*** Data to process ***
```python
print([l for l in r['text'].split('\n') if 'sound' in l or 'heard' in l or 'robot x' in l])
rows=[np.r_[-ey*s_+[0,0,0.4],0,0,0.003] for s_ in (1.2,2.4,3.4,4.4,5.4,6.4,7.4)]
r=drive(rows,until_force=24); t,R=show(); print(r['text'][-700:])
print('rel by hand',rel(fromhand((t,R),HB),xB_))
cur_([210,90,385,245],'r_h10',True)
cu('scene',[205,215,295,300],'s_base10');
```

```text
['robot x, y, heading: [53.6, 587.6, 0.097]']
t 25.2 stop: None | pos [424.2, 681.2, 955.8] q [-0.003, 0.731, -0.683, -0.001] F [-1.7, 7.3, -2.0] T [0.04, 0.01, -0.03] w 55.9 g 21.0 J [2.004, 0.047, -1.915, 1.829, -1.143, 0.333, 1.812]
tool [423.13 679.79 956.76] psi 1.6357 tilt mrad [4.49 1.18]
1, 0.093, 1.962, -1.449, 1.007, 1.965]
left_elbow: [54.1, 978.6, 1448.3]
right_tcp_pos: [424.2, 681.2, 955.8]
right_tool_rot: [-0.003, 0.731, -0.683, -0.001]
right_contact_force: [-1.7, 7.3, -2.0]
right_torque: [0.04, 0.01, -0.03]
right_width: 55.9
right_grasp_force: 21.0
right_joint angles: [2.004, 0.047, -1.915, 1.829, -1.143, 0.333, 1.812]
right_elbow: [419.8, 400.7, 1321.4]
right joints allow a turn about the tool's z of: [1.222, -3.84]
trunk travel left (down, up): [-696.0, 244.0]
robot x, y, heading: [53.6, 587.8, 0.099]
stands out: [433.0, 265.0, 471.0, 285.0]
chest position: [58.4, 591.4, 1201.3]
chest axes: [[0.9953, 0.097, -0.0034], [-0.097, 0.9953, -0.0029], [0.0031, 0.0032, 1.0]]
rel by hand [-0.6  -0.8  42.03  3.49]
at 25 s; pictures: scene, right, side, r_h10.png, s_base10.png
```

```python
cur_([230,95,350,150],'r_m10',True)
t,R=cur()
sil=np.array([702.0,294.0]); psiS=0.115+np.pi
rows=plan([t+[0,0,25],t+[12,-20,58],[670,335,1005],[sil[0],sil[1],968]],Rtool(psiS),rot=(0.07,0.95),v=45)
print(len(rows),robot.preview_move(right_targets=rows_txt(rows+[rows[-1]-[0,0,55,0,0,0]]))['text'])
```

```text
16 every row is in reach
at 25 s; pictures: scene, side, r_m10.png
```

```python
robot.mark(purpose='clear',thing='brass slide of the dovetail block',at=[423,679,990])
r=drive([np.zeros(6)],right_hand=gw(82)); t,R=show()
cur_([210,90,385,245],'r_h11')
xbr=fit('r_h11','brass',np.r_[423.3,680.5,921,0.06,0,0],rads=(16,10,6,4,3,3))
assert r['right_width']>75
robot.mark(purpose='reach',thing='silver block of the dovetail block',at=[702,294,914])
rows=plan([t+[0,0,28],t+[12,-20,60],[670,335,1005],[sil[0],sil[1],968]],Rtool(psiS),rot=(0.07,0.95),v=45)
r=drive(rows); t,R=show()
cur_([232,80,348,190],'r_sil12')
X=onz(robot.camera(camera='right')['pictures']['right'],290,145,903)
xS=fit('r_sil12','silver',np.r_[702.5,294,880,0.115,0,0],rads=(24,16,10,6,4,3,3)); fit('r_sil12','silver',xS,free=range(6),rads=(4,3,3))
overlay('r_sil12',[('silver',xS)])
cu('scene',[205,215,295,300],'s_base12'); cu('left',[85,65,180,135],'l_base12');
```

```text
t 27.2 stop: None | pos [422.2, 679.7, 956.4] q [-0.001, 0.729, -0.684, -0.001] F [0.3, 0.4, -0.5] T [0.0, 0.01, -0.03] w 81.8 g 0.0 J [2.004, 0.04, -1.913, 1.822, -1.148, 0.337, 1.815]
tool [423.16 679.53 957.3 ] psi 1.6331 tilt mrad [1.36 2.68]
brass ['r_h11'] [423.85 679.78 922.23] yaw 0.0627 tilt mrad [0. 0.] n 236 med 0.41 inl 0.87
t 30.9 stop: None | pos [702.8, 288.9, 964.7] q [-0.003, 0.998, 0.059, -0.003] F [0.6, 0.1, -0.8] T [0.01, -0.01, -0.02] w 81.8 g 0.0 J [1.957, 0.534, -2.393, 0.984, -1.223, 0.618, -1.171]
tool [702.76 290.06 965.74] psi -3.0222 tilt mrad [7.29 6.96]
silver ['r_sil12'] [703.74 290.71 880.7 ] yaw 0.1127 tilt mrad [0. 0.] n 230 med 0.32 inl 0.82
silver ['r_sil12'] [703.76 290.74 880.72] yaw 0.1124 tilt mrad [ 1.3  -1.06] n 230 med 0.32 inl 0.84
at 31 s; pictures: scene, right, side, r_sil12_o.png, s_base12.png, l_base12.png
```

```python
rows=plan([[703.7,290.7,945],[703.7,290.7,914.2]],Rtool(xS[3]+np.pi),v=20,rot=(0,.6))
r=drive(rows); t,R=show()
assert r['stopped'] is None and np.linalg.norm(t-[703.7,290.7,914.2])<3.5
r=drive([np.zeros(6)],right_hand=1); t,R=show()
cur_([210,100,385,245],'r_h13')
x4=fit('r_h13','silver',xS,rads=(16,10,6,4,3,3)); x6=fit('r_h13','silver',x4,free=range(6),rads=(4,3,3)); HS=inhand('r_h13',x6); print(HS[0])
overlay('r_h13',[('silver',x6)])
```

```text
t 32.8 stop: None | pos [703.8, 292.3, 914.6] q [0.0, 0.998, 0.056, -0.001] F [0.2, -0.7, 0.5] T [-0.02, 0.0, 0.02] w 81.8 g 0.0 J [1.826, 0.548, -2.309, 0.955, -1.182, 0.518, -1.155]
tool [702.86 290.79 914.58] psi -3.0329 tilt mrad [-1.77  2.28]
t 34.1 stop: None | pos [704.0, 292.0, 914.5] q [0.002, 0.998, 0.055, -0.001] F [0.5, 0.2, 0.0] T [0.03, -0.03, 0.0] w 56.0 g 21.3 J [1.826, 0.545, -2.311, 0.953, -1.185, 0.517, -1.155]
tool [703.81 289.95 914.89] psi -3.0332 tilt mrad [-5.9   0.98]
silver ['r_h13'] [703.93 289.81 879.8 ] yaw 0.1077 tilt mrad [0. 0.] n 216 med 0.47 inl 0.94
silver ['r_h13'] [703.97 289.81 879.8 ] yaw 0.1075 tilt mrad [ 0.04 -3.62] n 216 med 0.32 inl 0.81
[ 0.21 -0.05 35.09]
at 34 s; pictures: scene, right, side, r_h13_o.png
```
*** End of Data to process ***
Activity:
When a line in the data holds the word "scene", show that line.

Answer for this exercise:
cu('scene',[205,215,295,300],'s_base10');
at 25 s; pictures: scene, right, side, r_h10.png, s_base10.png
at 25 s; pictures: scene, side, r_m10.png
cu('scene',[205,215,295,300],'s_base12'); cu('left',[85,65,180,135],'l_base12');
at 31 s; pictures: scene, right, side, r_sil12_o.png, s_base12.png, l_base12.png
at 34 s; pictures: scene, right, side, r_h13_o.png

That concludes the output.